Step 1 - Making Customers Happy - Page 8
January 15, 2001
Let's provide the visitors a way to make the site work better for
them. Assuming design and layout of the site is perfectly fine,
we need to allow the visitors to find what they want easily, when
they want it. And though they may not know they want or need it,
it also means providing easy access to the checkout page. (Think
about it — nearly everyone knows where brick and mortar stores
put their registers, so it's easy for customers. That should be
the same for Web sites.)
We can combat this in two ways: statically, or dynamically. The
static method involves allowing the visitors to choose their own
favorites, and place them in a section that provides easy access
for them. Dynamically handling this would involve monitoring a
user's clicks, determining what they click on the most and what
they skip over. (Note that this could take place over multiple
user sessions.) This method should also provide some form of
management — so the visitor can fix it if we guess wrong.
There is a case for both methods. With static personalization, we
don't have to worry about guessing wrong — the user knows
what they want to see.
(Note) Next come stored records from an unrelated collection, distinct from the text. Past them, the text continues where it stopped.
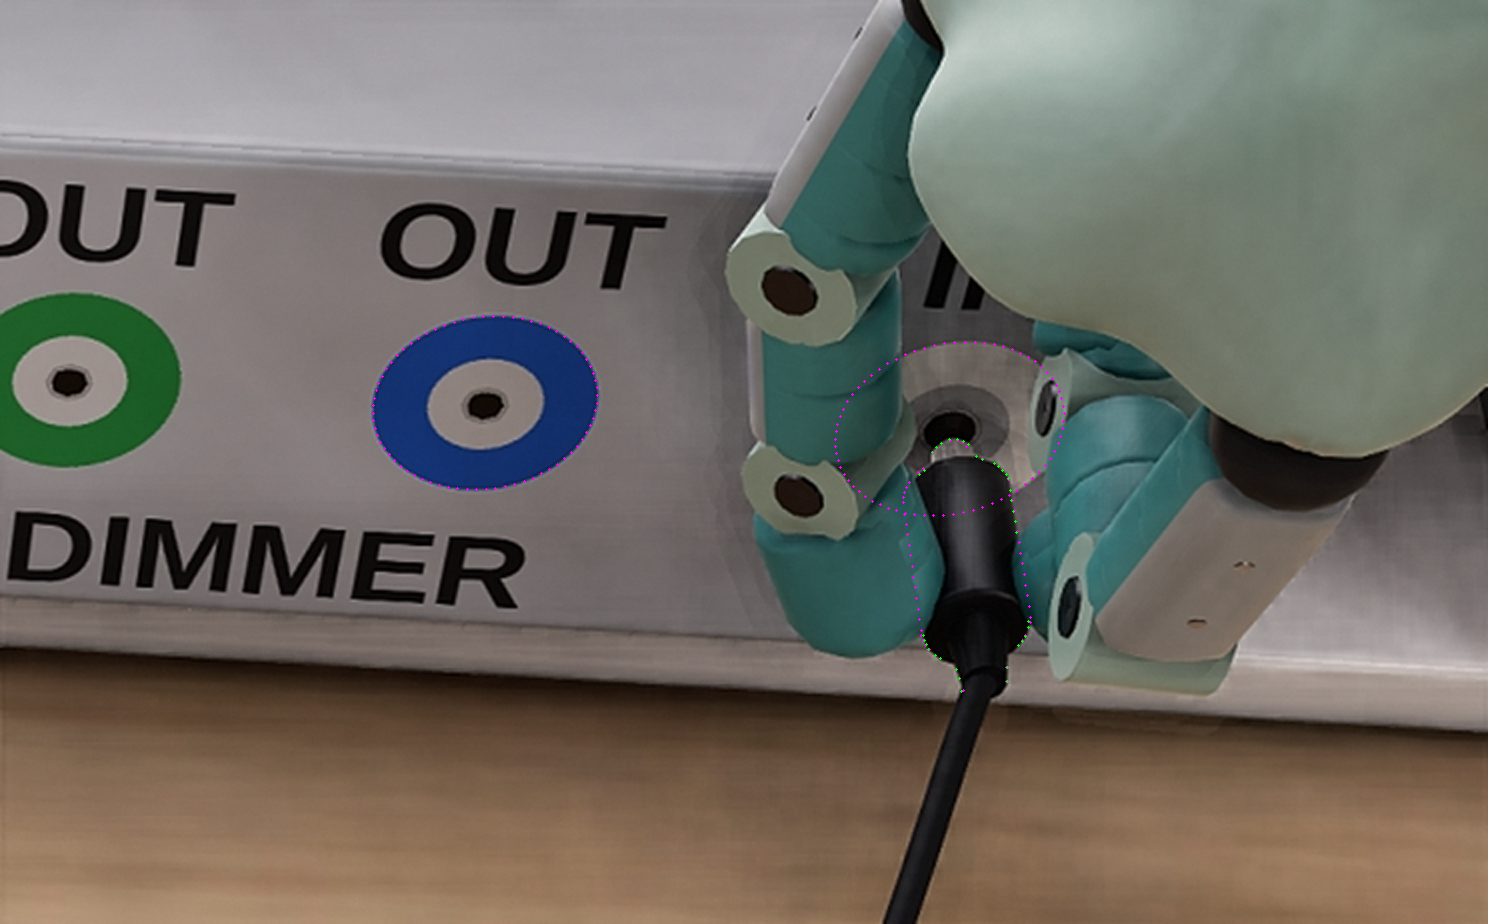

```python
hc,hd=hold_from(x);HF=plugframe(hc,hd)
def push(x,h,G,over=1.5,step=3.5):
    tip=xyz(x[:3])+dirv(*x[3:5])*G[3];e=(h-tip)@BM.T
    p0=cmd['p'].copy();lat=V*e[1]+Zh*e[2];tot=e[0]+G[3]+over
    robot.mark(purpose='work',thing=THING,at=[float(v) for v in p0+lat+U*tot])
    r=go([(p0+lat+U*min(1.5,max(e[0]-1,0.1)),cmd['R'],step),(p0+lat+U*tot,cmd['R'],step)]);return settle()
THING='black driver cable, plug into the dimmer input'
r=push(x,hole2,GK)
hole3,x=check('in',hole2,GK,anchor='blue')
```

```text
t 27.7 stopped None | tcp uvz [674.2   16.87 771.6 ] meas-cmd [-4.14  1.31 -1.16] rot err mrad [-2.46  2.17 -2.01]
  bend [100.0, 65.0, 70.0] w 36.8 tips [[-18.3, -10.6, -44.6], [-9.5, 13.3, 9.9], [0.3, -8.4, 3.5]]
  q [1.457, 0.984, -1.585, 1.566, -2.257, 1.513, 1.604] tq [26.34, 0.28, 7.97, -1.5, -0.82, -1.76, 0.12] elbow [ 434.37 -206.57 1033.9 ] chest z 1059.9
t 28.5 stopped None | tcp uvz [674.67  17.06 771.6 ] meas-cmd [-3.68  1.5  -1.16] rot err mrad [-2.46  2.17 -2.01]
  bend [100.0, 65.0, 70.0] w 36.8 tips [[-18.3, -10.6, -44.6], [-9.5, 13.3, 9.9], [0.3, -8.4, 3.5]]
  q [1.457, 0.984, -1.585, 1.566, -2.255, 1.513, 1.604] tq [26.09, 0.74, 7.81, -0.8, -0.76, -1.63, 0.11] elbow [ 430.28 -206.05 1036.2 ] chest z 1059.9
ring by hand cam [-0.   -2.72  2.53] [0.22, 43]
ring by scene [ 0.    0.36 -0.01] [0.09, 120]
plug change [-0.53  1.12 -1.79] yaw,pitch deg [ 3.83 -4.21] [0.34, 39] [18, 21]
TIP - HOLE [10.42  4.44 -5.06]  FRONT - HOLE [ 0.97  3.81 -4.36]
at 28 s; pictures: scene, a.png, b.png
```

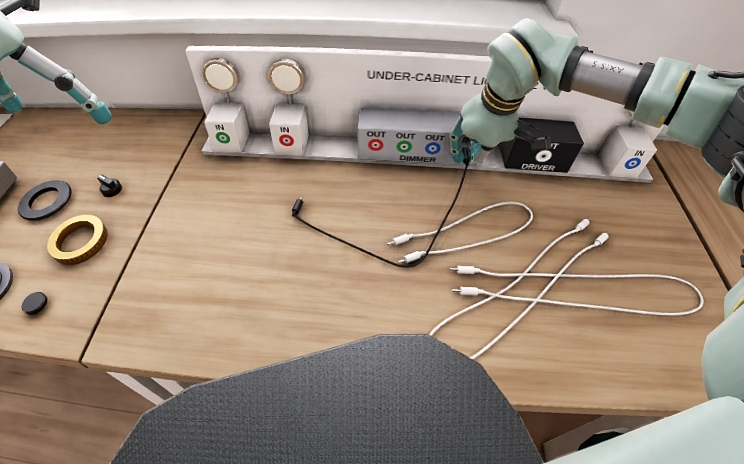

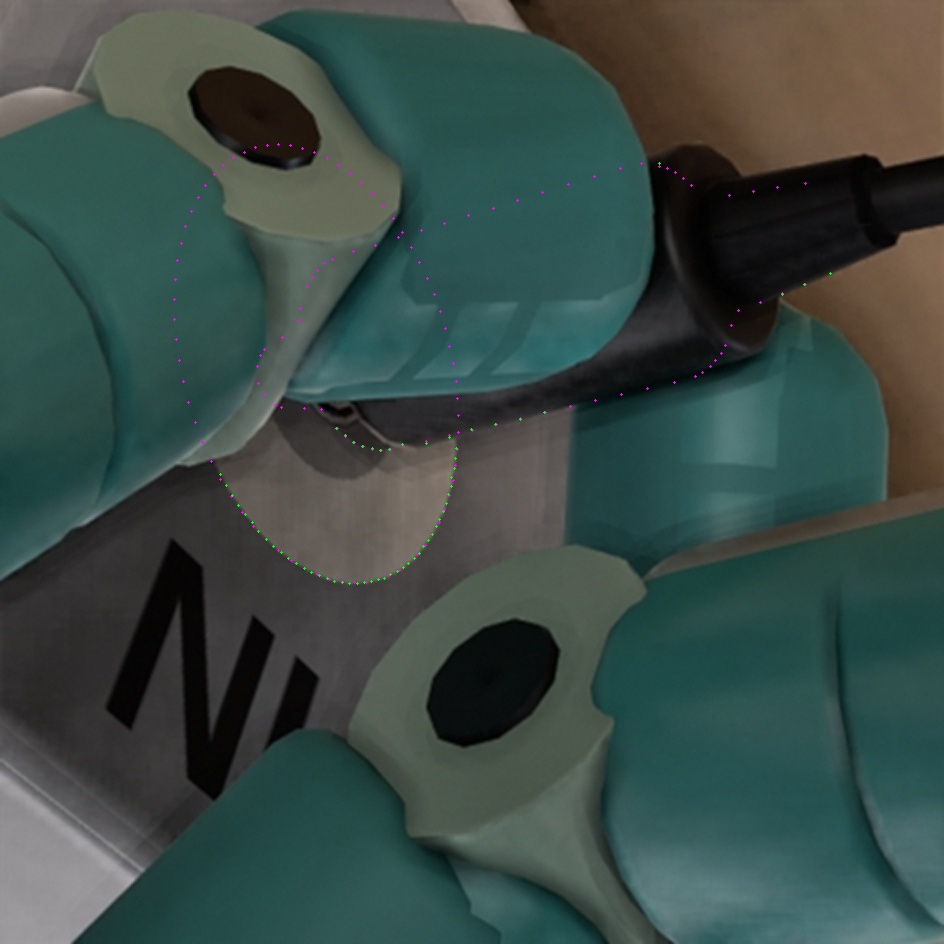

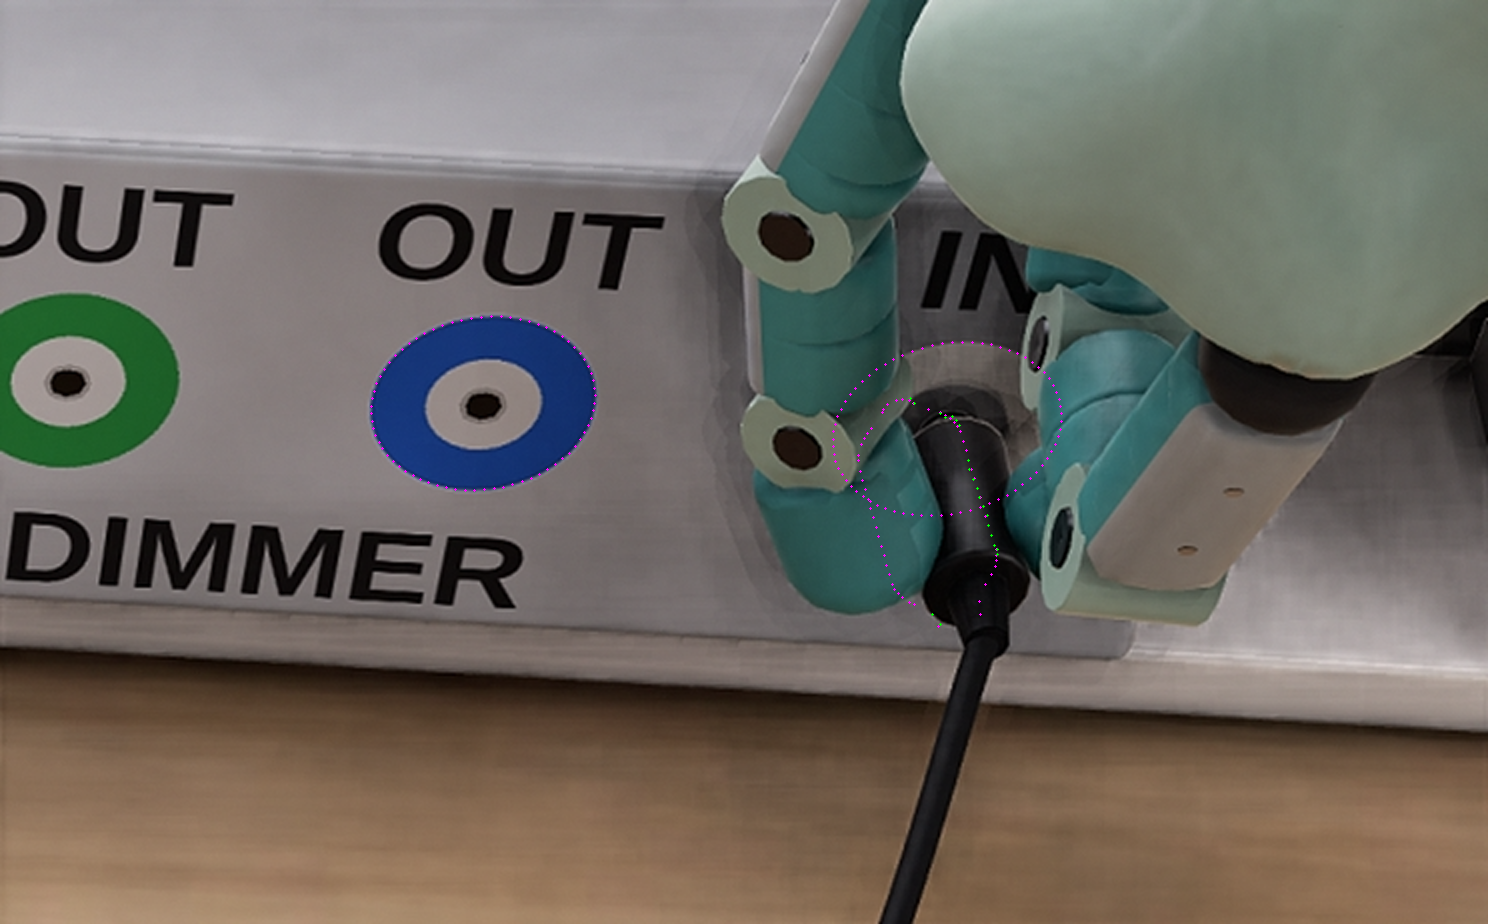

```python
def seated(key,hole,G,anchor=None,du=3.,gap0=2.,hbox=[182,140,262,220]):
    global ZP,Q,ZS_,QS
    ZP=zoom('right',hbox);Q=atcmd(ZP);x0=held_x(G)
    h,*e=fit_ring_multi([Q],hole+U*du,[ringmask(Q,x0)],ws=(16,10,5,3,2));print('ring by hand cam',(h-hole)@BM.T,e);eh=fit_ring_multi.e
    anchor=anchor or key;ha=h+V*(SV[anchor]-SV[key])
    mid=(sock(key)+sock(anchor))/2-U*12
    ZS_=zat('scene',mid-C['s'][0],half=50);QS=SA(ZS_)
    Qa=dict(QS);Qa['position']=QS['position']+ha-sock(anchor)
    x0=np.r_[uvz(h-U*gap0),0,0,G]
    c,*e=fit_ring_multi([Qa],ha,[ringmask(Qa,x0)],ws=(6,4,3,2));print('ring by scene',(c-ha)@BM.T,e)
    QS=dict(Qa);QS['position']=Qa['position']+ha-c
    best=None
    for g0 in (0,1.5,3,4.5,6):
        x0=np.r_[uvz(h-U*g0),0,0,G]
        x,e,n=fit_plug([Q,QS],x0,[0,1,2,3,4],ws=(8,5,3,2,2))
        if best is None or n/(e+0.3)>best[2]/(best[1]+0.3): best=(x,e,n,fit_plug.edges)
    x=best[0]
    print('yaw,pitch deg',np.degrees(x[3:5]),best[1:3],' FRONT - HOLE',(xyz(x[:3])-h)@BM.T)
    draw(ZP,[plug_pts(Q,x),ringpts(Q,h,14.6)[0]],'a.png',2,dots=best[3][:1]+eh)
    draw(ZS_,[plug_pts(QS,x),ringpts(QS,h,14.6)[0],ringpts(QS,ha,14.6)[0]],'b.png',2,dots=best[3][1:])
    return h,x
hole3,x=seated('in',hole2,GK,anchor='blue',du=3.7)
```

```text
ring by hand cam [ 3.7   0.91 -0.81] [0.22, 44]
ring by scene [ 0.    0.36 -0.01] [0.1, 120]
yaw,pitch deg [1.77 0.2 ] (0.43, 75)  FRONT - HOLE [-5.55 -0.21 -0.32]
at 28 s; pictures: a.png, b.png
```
This method also takes up less computing
power. With dynamic personalization, the user won't have to worry
about figuring out how to work the personalization mechanism, and
if it works correctly, will be much more happy with the results.
Perhaps a combination of both?
Building a static personalization scheme is simple — the only
decision you have to make (aside from the UI design aspect) is
where to store the personalization info: on the client via
cookies, or on the server in a database. ACME has decided to go
with the latter, so that visitors can log on anywhere and see the
same customizations. Implementing this is simple — build a page
that allows users to specify what they want to see, and possibly
where they want to see it. All this is done through simple ASP
procedures, so we won't cover it here.
Now for the dynamic handler. There are three ways to handle this.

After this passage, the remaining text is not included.